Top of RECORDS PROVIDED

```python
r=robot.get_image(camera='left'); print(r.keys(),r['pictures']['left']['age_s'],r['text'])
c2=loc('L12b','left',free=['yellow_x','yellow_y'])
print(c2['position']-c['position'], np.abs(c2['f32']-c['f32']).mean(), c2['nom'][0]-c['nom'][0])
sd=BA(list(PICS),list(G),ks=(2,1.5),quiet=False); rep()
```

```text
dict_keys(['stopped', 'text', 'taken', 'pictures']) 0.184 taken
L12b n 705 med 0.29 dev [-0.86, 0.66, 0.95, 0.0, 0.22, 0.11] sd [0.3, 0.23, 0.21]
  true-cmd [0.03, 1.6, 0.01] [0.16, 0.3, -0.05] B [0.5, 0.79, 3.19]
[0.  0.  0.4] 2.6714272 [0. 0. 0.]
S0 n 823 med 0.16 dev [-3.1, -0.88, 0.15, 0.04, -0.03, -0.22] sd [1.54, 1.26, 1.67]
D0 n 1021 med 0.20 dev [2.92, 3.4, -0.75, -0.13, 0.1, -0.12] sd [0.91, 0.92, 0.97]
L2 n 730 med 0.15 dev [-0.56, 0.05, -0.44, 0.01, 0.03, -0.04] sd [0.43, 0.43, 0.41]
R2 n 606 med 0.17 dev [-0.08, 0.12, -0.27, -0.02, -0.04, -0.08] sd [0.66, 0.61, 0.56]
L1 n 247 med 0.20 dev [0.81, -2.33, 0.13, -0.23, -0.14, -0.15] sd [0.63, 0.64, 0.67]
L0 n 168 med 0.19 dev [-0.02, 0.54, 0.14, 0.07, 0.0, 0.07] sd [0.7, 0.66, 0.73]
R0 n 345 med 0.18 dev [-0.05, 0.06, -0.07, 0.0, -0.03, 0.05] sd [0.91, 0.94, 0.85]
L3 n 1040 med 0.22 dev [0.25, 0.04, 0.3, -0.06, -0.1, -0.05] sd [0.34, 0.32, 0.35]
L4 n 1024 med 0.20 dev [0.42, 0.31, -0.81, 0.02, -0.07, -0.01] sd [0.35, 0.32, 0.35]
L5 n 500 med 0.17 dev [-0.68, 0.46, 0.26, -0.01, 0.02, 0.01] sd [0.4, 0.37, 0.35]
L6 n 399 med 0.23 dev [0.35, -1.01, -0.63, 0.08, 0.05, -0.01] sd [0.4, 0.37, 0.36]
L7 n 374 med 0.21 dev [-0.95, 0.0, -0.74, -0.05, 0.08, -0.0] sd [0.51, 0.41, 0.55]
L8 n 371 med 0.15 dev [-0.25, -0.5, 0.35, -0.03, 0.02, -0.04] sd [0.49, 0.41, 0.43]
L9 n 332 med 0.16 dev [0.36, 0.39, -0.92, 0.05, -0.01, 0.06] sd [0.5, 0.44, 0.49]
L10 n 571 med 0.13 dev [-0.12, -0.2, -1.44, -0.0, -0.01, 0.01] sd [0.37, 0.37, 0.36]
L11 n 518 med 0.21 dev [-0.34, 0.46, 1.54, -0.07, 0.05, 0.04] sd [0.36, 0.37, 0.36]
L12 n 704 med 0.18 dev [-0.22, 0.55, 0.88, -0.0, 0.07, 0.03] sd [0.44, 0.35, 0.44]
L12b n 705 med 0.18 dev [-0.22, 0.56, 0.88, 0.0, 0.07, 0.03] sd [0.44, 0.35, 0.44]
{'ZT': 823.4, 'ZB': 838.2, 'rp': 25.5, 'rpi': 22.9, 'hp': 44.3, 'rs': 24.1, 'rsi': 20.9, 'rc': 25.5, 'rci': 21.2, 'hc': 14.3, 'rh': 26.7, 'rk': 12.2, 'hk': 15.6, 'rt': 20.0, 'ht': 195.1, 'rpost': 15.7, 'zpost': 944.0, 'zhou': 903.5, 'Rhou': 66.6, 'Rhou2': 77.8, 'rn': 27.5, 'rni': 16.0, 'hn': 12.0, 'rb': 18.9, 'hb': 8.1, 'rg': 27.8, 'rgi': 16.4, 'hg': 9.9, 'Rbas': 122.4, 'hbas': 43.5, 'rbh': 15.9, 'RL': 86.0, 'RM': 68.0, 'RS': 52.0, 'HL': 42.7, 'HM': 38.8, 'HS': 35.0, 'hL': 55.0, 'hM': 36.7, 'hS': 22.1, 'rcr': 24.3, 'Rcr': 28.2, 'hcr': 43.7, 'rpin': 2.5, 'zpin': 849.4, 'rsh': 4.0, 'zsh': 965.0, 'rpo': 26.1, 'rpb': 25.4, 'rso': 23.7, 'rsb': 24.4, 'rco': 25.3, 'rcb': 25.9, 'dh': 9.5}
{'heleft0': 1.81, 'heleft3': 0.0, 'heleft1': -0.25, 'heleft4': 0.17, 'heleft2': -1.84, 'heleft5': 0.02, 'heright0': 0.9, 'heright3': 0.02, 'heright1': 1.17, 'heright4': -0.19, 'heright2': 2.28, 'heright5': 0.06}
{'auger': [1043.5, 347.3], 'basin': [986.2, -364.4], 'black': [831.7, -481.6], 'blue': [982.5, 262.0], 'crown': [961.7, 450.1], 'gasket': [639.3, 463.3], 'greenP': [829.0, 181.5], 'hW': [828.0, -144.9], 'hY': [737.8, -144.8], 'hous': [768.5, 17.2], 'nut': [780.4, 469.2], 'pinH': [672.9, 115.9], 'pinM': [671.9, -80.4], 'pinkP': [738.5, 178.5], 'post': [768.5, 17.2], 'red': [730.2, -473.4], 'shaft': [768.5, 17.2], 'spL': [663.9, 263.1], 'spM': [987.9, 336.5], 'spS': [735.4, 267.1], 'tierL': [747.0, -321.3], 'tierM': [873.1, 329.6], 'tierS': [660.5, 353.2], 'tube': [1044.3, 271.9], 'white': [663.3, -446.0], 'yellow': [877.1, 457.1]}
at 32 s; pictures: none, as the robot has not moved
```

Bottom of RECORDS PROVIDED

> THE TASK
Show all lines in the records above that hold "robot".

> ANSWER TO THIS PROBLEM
r=robot.get_image(camera='left'); print(r.keys(),r['pictures']['left']['age_s'],r['text'])
at 32 s; pictures: none, as the robot has not moved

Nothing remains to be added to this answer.